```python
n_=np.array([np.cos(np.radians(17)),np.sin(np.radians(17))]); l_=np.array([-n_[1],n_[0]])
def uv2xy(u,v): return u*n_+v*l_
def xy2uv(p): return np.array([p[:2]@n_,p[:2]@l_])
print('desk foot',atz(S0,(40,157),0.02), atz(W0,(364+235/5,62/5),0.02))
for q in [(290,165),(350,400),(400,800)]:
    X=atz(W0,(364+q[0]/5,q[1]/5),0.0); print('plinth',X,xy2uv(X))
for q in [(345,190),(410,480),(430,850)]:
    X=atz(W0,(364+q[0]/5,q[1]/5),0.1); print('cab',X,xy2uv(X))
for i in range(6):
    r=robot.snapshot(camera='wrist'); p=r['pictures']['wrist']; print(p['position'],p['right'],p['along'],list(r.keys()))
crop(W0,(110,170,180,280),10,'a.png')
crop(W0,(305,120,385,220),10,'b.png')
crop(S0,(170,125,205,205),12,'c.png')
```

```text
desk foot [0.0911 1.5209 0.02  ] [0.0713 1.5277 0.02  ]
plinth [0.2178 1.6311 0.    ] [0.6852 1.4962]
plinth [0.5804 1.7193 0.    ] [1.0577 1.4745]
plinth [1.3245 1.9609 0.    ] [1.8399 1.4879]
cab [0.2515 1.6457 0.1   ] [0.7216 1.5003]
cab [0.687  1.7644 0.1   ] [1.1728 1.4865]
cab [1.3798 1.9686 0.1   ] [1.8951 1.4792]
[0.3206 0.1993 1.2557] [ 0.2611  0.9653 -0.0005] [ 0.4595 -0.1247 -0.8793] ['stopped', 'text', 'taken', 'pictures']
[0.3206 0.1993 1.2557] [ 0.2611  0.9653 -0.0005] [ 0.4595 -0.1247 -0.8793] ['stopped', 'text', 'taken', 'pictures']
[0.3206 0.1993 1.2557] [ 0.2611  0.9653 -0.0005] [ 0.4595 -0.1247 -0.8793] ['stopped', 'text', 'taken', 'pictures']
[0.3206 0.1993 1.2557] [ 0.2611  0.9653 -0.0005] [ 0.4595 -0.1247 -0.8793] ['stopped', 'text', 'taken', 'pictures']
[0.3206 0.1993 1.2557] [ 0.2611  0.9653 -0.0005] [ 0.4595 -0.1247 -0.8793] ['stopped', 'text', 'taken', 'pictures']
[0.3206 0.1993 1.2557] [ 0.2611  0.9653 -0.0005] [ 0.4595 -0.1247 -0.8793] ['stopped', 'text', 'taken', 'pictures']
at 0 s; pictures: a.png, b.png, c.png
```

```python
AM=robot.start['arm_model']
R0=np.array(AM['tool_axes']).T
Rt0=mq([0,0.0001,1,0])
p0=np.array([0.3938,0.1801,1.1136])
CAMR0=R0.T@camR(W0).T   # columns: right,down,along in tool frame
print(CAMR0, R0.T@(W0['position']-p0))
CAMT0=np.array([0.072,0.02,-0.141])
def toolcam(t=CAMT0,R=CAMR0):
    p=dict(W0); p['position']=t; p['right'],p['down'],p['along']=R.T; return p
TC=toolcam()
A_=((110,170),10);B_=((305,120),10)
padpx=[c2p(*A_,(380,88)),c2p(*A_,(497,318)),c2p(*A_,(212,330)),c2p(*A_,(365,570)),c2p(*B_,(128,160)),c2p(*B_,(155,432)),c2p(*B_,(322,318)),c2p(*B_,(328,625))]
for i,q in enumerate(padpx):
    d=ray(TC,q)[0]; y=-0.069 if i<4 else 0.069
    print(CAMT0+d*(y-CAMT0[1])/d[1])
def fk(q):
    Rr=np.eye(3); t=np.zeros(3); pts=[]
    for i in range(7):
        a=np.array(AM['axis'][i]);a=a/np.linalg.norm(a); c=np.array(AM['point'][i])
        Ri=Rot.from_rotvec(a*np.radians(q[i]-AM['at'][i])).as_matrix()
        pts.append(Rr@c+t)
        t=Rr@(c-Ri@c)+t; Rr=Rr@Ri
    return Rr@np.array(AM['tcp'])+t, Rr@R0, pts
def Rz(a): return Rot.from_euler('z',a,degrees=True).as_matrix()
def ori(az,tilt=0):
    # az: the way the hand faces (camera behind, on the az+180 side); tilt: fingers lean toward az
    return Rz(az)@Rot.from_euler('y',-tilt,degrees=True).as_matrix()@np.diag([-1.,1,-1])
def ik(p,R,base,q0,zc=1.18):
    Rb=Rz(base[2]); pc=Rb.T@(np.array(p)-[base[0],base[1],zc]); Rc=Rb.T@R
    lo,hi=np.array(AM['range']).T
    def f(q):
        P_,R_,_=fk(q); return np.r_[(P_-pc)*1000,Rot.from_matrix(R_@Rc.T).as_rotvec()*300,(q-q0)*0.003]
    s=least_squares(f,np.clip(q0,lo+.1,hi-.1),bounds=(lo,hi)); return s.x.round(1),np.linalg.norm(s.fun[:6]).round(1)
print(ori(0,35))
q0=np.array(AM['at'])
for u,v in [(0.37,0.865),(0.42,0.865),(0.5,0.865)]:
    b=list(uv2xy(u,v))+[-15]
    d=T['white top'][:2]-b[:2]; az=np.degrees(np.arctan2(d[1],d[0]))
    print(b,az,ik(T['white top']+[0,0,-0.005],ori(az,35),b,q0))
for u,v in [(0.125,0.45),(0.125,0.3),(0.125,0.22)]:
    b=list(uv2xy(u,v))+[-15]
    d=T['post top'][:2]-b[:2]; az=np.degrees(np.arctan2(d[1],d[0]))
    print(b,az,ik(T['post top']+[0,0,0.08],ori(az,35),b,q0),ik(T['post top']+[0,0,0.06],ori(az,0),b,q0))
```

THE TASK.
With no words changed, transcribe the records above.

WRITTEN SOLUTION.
```python
n_=np.array([np.cos(np.radians(17)),np.sin(np.radians(17))]); l_=np.array([-n_[1],n_[0]])
def uv2xy(u,v): return u*n_+v*l_
def xy2uv(p): return np.array([p[:2]@n_,p[:2]@l_])
print('desk foot',atz(S0,(40,157),0.02), atz(W0,(364+235/5,62/5),0.02))
for q in [(290,165),(350,400),(400,800)]:
    X=atz(W0,(364+q[0]/5,q[1]/5),0.0); print('plinth',X,xy2uv(X))
for q in [(345,190),(410,480),(430,850)]:
    X=atz(W0,(364+q[0]/5,q[1]/5),0.1); print('cab',X,xy2uv(X))
for i in range(6):
    r=robot.snapshot(camera='wrist'); p=r['pictures']['wrist']; print(p['position'],p['right'],p['along'],list(r.keys()))
crop(W0,(110,170,180,280),10,'a.png')
crop(W0,(305,120,385,220),10,'b.png')
crop(S0,(170,125,205,205),12,'c.png')
```

```text
desk foot [0.0911 1.5209 0.02  ] [0.0713 1.5277 0.02  ]
plinth [0.2178 1.6311 0.    ] [0.6852 1.4962]
plinth [0.5804 1.7193 0.    ] [1.0577 1.4745]
plinth [1.3245 1.9609 0.    ] [1.8399 1.4879]
cab [0.2515 1.6457 0.1   ] [0.7216 1.5003]
cab [0.687  1.7644 0.1   ] [1.1728 1.4865]
cab [1.3798 1.9686 0.1   ] [1.8951 1.4792]
[0.3206 0.1993 1.2557] [ 0.2611  0.9653 -0.0005] [ 0.4595 -0.1247 -0.8793] ['stopped', 'text', 'taken', 'pictures']
[0.3206 0.1993 1.2557] [ 0.2611  0.9653 -0.0005] [ 0.4595 -0.1247 -0.8793] ['stopped', 'text', 'taken', 'pictures']
[0.3206 0.1993 1.2557] [ 0.2611  0.9653 -0.0005] [ 0.4595 -0.1247 -0.8793] ['stopped', 'text', 'taken', 'pictures']
[0.3206 0.1993 1.2557] [ 0.2611  0.9653 -0.0005] [ 0.4595 -0.1247 -0.8793] ['stopped', 'text', 'taken', 'pictures']
[0.3206 0.1993 1.2557] [ 0.2611  0.9653 -0.0005] [ 0.4595 -0.1247 -0.8793] ['stopped', 'text', 'taken', 'pictures']
[0.3206 0.1993 1.2557] [ 0.2611  0.9653 -0.0005] [ 0.4595 -0.1247 -0.8793] ['stopped', 'text', 'taken', 'pictures']
at 0 s; pictures: a.png, b.png, c.png
```

```python
AM=robot.start['arm_model']
R0=np.array(AM['tool_axes']).T
Rt0=mq([0,0.0001,1,0])
p0=np.array([0.3938,0.1801,1.1136])
CAMR0=R0.T@camR(W0).T   # columns: right,down,along in tool frame
print(CAMR0, R0.T@(W0['position']-p0))
CAMT0=np.array([0.072,0.02,-0.141])
def toolcam(t=CAMT0,R=CAMR0):
    p=dict(W0); p['position']=t; p['right'],p['down'],p['along']=R.T; return p
TC=toolcam()
A_=((110,170),10);B_=((305,120),10)
padpx=[c2p(*A_,(380,88)),c2p(*A_,(497,318)),c2p(*A_,(212,330)),c2p(*A_,(365,570)),c2p(*B_,(128,160)),c2p(*B_,(155,432)),c2p(*B_,(322,318)),c2p(*B_,(328,625))]
for i,q in enumerate(padpx):
    d=ray(TC,q)[0]; y=-0.069 if i<4 else 0.069
    print(CAMT0+d*(y-CAMT0[1])/d[1])
def fk(q):
    Rr=np.eye(3); t=np.zeros(3); pts=[]
    for i in range(7):
        a=np.array(AM['axis'][i]);a=a/np.linalg.norm(a); c=np.array(AM['point'][i])
        Ri=Rot.from_rotvec(a*np.radians(q[i]-AM['at'][i])).as_matrix()
        pts.append(Rr@c+t)
        t=Rr@(c-Ri@c)+t; Rr=Rr@Ri
    return Rr@np.array(AM['tcp'])+t, Rr@R0, pts
def Rz(a): return Rot.from_euler('z',a,degrees=True).as_matrix()
def ori(az,tilt=0):
    # az: the way the hand faces (camera behind, on the az+180 side); tilt: fingers lean toward az
    return Rz(az)@Rot.from_euler('y',-tilt,degrees=True).as_matrix()@np.diag([-1.,1,-1])
def ik(p,R,base,q0,zc=1.18):
    Rb=Rz(base[2]); pc=Rb.T@(np.array(p)-[base[0],base[1],zc]); Rc=Rb.T@R
    lo,hi=np.array(AM['range']).T
    def f(q):
        P_,R_,_=fk(q); return np.r_[(P_-pc)*1000,Rot.from_matrix(R_@Rc.T).as_rotvec()*300,(q-q0)*0.003]
    s=least_squares(f,np.clip(q0,lo+.1,hi-.1),bounds=(lo,hi)); return s.x.round(1),np.linalg.norm(s.fun[:6]).round(1)
print(ori(0,35))
q0=np.array(AM['at'])
for u,v in [(0.37,0.865),(0.42,0.865),(0.5,0.865)]:
    b=list(uv2xy(u,v))+[-15]
    d=T['white top'][:2]-b[:2]; az=np.degrees(np.arctan2(d[1],d[0]))
    print(b,az,ik(T['white top']+[0,0,-0.005],ori(az,35),b,q0))
for u,v in [(0.125,0.45),(0.125,0.3),(0.125,0.22)]:
    b=list(uv2xy(u,v))+[-15]
    d=T['post top'][:2]-b[:2]; az=np.degrees(np.arctan2(d[1],d[0]))
    print(b,az,ik(T['post top']+[0,0,0.08],ori(az,35),b,q0),ik(T['post top']+[0,0,0.06],ori(az,0),b,q0))
```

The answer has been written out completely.